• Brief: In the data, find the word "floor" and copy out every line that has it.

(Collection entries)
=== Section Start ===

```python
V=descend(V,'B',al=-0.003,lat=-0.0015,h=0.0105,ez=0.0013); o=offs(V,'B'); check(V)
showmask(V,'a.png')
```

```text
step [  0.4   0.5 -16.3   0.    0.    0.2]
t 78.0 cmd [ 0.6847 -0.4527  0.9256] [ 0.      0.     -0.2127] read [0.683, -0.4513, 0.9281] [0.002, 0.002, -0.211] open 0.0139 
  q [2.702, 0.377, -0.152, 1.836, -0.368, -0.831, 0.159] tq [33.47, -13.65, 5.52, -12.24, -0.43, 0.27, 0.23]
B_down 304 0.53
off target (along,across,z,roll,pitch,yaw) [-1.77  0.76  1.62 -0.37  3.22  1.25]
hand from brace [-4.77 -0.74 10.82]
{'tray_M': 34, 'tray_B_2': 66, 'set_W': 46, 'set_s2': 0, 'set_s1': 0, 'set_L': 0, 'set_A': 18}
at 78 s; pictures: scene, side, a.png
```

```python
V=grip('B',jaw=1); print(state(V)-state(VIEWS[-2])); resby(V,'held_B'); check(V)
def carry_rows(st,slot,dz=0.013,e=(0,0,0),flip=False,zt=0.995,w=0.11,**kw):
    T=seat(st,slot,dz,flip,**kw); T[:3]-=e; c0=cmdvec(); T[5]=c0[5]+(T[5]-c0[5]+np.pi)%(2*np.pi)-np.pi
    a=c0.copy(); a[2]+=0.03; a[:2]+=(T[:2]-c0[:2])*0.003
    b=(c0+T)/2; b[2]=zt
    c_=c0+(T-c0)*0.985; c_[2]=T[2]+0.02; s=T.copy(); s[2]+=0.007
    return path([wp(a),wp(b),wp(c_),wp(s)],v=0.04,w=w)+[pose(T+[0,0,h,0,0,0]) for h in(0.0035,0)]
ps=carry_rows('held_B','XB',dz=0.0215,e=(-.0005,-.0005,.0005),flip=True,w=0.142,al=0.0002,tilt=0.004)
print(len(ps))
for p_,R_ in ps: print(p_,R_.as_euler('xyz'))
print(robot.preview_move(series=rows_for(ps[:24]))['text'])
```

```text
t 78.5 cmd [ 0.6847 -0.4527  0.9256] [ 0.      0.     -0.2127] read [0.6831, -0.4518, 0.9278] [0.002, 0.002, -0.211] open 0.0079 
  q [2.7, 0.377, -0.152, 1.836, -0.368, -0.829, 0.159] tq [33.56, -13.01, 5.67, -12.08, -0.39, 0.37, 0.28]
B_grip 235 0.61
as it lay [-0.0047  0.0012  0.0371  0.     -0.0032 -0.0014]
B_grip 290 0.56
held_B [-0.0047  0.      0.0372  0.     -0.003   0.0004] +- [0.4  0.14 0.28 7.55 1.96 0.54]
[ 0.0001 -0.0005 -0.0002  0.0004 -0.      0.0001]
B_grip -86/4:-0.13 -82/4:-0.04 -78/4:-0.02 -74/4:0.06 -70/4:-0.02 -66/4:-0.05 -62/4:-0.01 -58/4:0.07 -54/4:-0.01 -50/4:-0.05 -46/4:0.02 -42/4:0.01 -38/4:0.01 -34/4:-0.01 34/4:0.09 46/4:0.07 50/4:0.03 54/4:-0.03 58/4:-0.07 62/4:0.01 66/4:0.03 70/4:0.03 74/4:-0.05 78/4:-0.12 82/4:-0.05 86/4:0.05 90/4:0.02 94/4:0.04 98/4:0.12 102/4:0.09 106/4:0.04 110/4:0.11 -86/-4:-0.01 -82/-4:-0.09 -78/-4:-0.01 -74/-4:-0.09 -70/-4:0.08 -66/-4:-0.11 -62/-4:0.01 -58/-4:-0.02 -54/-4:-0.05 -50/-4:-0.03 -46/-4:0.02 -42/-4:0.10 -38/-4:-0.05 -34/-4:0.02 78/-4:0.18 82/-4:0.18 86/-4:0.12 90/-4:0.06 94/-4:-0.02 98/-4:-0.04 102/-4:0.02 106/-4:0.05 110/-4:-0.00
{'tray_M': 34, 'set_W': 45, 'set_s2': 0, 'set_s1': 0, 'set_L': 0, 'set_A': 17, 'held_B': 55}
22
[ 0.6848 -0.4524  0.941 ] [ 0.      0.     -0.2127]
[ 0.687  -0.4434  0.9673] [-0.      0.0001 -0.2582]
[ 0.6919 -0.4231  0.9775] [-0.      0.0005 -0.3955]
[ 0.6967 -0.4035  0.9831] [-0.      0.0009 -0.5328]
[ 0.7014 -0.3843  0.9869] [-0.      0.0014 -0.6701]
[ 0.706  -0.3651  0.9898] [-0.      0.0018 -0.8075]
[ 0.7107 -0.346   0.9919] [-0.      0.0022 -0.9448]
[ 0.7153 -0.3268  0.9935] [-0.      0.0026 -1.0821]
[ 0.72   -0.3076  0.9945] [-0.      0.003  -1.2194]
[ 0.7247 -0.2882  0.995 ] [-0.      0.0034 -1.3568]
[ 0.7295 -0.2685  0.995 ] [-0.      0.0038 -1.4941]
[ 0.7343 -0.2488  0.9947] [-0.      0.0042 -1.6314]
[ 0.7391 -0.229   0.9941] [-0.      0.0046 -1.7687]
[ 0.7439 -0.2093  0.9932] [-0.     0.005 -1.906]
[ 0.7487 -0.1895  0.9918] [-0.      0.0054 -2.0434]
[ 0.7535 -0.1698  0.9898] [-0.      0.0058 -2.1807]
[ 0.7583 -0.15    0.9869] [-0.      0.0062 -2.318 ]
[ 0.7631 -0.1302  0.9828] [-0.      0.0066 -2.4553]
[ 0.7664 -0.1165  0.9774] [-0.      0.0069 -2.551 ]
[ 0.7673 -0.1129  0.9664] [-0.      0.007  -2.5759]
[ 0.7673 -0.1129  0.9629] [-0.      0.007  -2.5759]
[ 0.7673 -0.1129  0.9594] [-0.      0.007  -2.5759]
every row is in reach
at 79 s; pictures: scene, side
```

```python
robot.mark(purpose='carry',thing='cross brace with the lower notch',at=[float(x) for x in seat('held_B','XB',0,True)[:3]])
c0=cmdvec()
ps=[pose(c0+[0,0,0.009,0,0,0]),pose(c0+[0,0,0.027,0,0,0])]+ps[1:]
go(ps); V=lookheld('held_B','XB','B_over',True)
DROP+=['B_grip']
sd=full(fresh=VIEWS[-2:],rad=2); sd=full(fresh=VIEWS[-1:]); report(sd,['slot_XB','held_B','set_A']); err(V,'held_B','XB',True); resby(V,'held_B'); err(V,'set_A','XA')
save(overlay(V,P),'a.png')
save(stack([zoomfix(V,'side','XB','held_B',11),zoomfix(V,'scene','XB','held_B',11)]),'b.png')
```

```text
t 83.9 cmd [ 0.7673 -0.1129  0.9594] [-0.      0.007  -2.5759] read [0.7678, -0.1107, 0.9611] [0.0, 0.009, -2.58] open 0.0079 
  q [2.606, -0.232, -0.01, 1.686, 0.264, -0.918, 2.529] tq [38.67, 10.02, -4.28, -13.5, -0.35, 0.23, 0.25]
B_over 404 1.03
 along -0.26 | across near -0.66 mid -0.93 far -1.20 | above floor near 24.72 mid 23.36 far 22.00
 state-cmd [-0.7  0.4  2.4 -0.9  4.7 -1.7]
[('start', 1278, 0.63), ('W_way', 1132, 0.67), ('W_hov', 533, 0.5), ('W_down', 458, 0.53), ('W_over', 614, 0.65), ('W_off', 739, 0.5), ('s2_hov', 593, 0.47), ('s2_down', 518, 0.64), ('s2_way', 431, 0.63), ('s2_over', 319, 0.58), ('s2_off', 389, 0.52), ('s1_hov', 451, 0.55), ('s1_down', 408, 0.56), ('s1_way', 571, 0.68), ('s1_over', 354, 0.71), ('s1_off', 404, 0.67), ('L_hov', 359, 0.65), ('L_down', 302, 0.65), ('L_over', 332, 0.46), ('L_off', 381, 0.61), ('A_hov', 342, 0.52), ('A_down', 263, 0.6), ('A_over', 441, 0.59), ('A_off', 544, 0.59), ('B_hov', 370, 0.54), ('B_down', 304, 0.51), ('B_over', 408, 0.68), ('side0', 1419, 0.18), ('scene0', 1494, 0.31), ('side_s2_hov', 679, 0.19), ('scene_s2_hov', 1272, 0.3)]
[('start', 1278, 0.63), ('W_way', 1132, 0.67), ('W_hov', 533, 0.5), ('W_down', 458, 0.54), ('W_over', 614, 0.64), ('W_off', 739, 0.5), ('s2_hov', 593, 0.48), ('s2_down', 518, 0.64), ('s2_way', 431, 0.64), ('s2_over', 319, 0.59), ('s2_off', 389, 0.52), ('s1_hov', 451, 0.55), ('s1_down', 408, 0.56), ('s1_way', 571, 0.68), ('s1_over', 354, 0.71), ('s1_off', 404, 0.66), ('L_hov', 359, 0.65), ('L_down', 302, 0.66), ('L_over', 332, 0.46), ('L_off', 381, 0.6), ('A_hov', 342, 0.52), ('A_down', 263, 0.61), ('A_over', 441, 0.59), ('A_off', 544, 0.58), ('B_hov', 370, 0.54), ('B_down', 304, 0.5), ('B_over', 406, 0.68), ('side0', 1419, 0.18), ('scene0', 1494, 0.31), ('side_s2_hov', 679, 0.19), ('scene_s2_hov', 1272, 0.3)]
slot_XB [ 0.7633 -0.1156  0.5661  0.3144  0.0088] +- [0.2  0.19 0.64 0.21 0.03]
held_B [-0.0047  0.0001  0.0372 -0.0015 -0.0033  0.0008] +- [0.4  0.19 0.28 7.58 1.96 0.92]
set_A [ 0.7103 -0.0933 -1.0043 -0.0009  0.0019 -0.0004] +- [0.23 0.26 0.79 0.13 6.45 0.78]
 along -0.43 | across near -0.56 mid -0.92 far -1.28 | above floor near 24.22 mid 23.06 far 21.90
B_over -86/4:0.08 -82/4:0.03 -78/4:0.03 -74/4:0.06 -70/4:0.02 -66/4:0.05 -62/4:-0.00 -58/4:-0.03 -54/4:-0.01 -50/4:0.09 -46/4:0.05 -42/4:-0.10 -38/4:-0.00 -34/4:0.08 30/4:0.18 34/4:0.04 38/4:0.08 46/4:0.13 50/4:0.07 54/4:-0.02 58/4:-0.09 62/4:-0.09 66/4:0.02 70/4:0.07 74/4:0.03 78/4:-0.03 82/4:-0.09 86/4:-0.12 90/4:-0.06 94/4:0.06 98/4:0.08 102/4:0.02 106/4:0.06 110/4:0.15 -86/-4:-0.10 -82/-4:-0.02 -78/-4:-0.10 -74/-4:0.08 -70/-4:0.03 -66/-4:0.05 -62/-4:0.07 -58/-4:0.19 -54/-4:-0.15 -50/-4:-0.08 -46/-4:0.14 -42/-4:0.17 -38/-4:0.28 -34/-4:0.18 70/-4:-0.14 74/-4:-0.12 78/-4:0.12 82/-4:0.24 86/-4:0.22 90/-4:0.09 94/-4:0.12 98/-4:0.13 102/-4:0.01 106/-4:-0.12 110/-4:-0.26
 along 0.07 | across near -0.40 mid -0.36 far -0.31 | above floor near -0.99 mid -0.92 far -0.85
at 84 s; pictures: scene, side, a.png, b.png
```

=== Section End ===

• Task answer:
 along -0.26 | across near -0.66 mid -0.93 far -1.20 | above floor near 24.72 mid 23.36 far 22.00
 along -0.43 | across near -0.56 mid -0.92 far -1.28 | above floor near 24.22 mid 23.06 far 21.90
 along 0.07 | across near -0.40 mid -0.36 far -0.31 | above floor near -0.99 mid -0.92 far -0.85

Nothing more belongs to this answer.